No Man's Sky: NEXT is a complex game, which in many ways feels like a tech-demo still in development for long-time fans. For new fans, players on Xbox who are coming to the game for the first time, there's a lot more here to see and enjoy. In fact I'd be happy to say that this is why the game's getting the 'score' that I'm giving it. There are a lot of factors to take into account, a lot of things that are wrong with NMSN and a lot of things that are great for new players.

NMSN is a game for a new generation of NMS fans, more than it is for the old guard who supported the game right from the get-go. After talking to some of them, they're all of one mind, it feels like NEXT is for new players ...

Yet I still feel a gleam of hope that the game will eventually turn out for those fans, turn out to be the game they want it to be.

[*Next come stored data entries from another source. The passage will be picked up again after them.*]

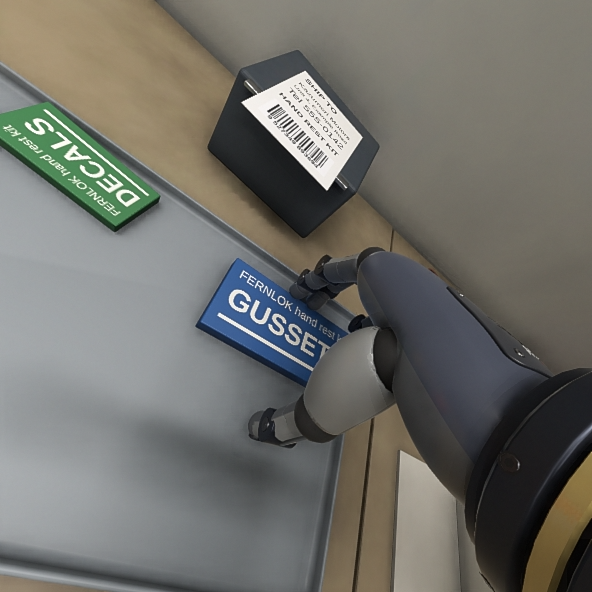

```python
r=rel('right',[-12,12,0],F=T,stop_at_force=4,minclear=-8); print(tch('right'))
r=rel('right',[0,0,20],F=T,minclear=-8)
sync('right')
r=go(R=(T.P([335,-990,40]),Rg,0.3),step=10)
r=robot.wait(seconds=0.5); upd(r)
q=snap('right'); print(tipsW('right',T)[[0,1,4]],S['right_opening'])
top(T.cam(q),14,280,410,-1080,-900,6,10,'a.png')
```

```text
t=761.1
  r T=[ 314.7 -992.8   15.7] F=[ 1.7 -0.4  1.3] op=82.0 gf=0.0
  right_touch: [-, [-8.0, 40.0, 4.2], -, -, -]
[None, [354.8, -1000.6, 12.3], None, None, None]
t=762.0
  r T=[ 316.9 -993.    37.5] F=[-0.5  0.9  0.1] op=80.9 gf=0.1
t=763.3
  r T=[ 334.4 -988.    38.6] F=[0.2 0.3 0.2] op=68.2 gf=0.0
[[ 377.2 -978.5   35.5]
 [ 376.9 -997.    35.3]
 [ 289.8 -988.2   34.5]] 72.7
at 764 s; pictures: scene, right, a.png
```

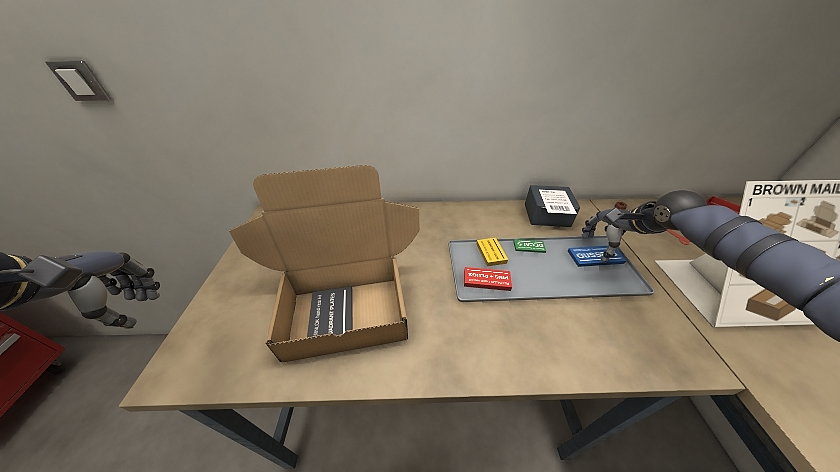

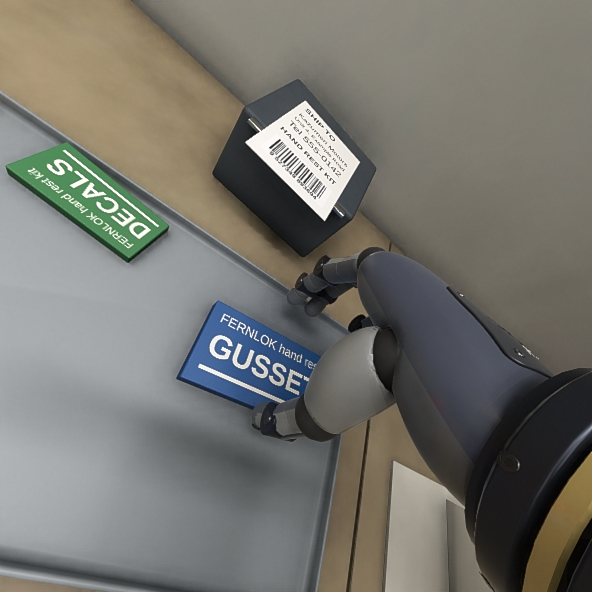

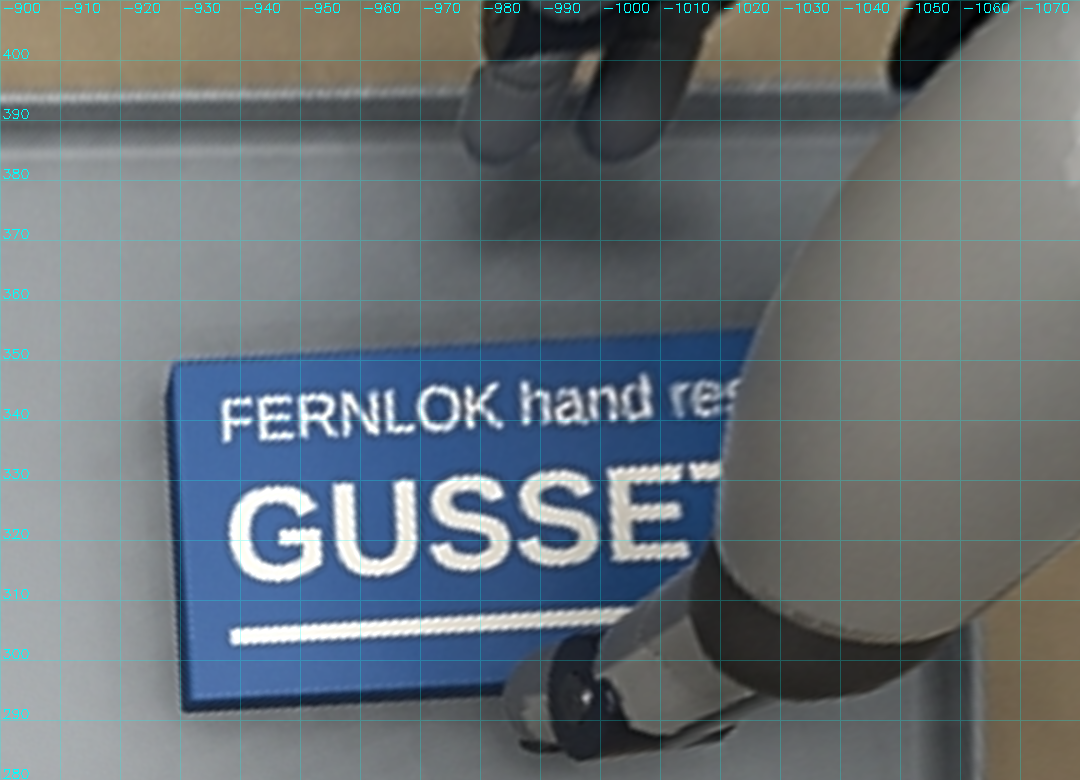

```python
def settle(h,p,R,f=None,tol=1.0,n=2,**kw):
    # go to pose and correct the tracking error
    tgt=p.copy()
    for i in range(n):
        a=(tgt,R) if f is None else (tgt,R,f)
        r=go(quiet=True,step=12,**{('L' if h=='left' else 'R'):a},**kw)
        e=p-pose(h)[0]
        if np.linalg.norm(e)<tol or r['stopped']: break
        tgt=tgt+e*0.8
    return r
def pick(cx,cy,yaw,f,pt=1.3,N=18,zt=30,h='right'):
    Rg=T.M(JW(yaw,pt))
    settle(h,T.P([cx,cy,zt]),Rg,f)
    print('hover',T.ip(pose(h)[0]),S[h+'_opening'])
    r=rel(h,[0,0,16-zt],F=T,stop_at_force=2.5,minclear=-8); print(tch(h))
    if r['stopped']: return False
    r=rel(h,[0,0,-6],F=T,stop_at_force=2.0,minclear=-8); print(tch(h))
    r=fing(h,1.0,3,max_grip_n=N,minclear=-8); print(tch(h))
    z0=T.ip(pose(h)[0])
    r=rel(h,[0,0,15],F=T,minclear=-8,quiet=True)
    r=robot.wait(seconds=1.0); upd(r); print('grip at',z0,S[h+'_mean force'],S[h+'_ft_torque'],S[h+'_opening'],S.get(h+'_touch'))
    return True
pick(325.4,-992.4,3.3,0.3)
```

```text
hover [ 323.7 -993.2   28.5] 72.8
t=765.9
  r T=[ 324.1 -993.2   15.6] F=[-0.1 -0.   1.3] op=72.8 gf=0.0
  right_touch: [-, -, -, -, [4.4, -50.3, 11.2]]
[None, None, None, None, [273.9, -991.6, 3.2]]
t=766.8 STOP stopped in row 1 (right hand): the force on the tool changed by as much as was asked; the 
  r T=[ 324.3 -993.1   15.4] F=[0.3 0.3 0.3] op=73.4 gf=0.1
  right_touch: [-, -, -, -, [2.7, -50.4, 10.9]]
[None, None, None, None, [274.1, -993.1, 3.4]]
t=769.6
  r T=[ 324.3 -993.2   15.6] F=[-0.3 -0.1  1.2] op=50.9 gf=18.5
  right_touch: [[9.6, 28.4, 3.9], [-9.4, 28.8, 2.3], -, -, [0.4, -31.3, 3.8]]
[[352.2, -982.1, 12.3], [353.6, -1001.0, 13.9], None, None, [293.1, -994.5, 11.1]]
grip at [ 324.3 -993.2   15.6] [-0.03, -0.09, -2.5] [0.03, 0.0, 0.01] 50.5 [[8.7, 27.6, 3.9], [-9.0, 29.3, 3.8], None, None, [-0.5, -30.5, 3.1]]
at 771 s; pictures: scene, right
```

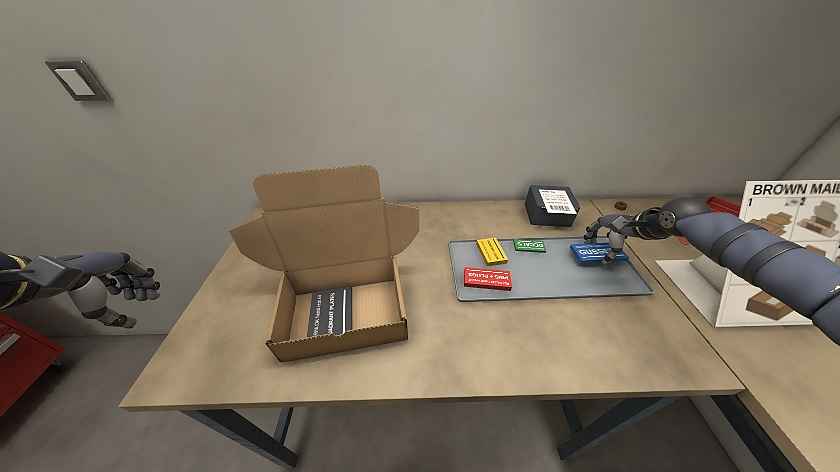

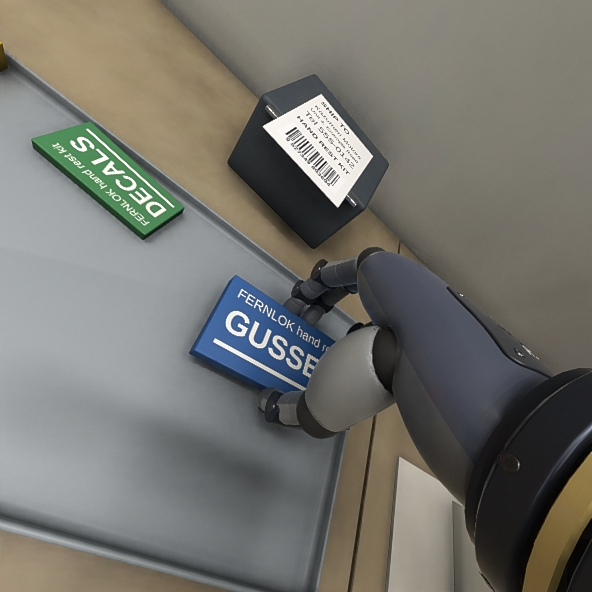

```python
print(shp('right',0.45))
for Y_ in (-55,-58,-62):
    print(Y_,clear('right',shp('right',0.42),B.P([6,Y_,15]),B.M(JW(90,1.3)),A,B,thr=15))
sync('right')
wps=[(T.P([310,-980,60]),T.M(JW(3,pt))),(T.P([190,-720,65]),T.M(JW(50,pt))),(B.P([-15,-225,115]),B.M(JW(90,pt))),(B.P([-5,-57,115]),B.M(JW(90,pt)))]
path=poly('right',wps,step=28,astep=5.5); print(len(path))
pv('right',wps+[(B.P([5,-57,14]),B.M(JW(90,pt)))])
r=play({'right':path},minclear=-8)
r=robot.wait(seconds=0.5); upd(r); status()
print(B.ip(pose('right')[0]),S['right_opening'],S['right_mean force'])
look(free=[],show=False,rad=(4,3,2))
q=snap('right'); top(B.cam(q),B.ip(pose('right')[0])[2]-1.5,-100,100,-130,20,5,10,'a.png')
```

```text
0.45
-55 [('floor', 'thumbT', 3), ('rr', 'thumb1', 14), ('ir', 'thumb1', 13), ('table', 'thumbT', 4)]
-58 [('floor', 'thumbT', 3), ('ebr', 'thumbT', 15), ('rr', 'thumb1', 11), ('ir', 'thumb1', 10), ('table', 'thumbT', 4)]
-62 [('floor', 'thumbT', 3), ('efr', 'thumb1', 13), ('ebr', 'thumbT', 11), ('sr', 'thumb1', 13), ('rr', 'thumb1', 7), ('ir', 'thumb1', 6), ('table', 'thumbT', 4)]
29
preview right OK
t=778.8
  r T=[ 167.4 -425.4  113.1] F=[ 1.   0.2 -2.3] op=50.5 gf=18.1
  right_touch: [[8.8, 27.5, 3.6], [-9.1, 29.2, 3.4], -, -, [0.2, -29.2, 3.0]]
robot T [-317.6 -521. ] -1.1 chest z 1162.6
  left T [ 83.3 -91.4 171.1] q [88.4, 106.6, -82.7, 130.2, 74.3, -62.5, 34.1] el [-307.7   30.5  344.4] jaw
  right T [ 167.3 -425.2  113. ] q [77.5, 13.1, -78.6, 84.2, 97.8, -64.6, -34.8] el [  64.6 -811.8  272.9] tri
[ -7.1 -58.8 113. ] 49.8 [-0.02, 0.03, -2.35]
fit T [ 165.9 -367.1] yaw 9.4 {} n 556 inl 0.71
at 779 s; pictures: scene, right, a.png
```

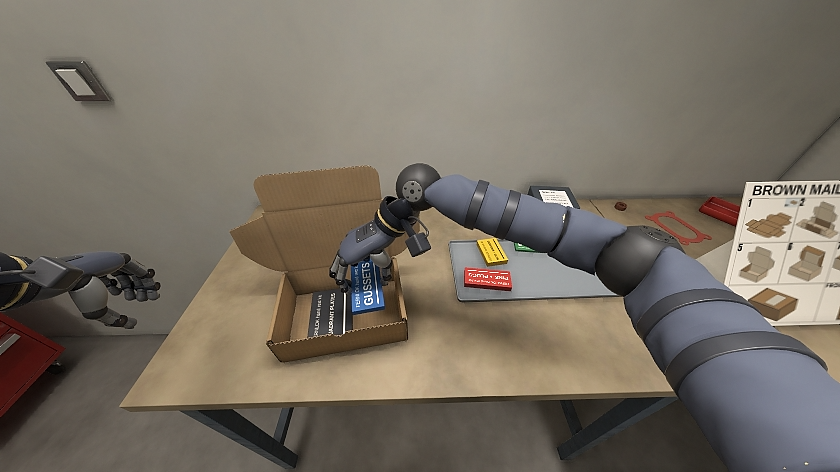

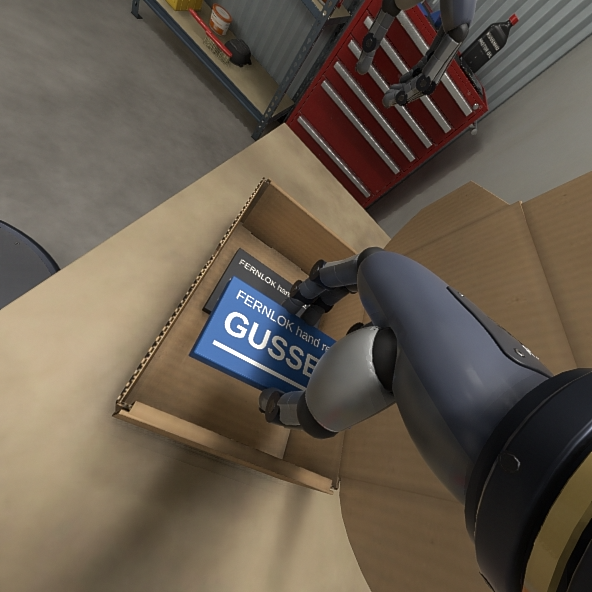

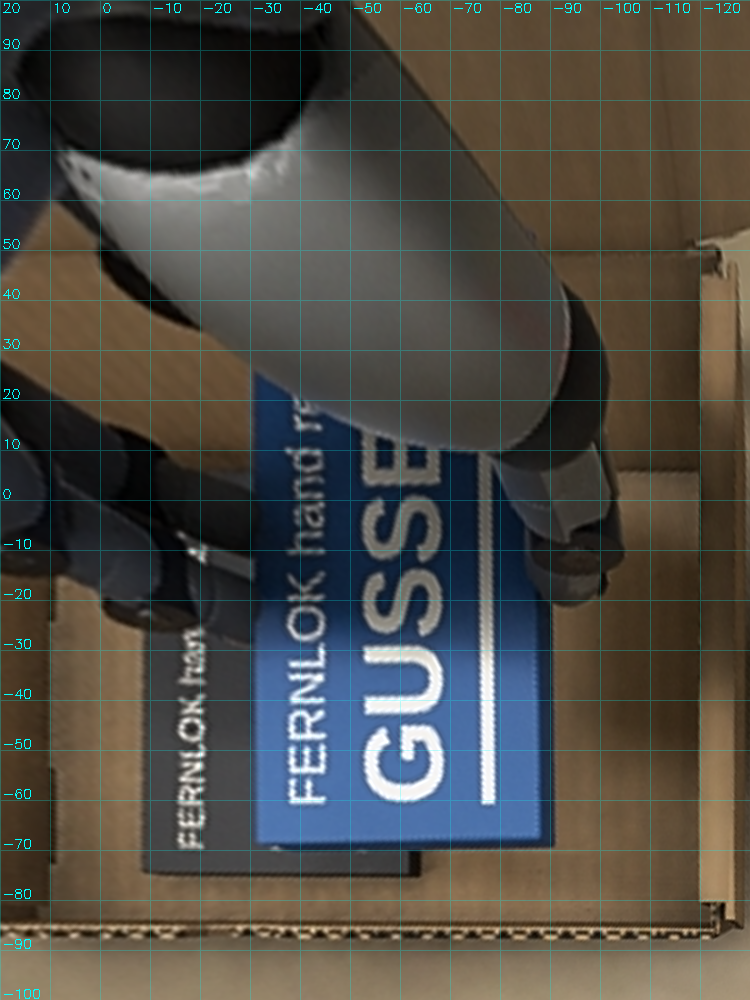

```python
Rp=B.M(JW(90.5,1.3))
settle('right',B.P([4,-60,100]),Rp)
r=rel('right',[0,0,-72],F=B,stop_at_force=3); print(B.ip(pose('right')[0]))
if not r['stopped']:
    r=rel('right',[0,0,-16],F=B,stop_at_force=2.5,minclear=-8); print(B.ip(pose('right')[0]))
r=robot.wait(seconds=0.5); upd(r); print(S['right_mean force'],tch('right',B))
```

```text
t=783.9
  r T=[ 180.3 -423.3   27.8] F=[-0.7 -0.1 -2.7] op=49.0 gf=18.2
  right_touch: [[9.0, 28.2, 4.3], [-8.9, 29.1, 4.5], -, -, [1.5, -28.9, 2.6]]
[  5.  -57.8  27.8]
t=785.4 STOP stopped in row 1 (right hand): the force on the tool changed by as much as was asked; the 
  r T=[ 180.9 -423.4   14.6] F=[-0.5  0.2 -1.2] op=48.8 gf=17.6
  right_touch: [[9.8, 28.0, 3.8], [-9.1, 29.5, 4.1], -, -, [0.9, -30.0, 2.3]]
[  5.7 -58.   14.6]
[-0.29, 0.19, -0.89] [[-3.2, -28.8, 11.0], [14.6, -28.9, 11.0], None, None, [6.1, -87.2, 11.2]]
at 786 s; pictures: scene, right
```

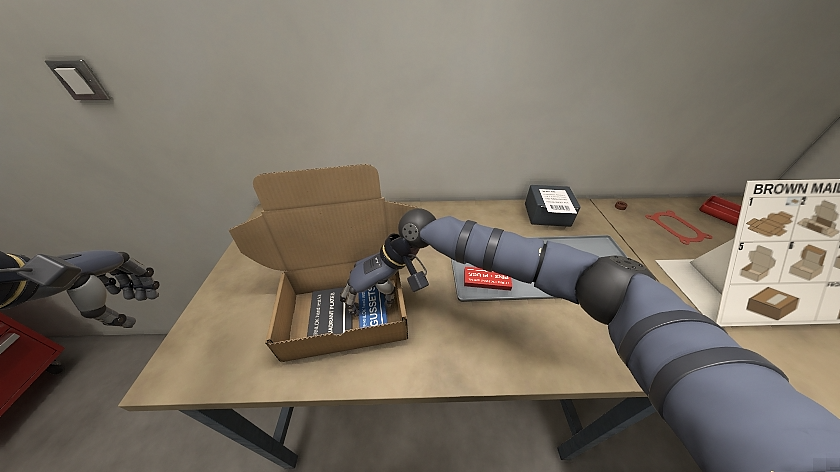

It's not there yet, there's a lot to fix, a lot to work out, a lot to change and even more work ahead for Sean and his small team.

I'll be interested to see where it goes, what happens, and still enjoy playing the game. I'd like to enjoy it with friends, but at the moment, with those Network bugs, it's just not as fun as I'd want it to be.

There's a lot more I could say, but... that's for another time.

Ad Astra Hello Games, keep on flying, keep on dreaming, keep on travelling, and keep on evolving No Man's Sky!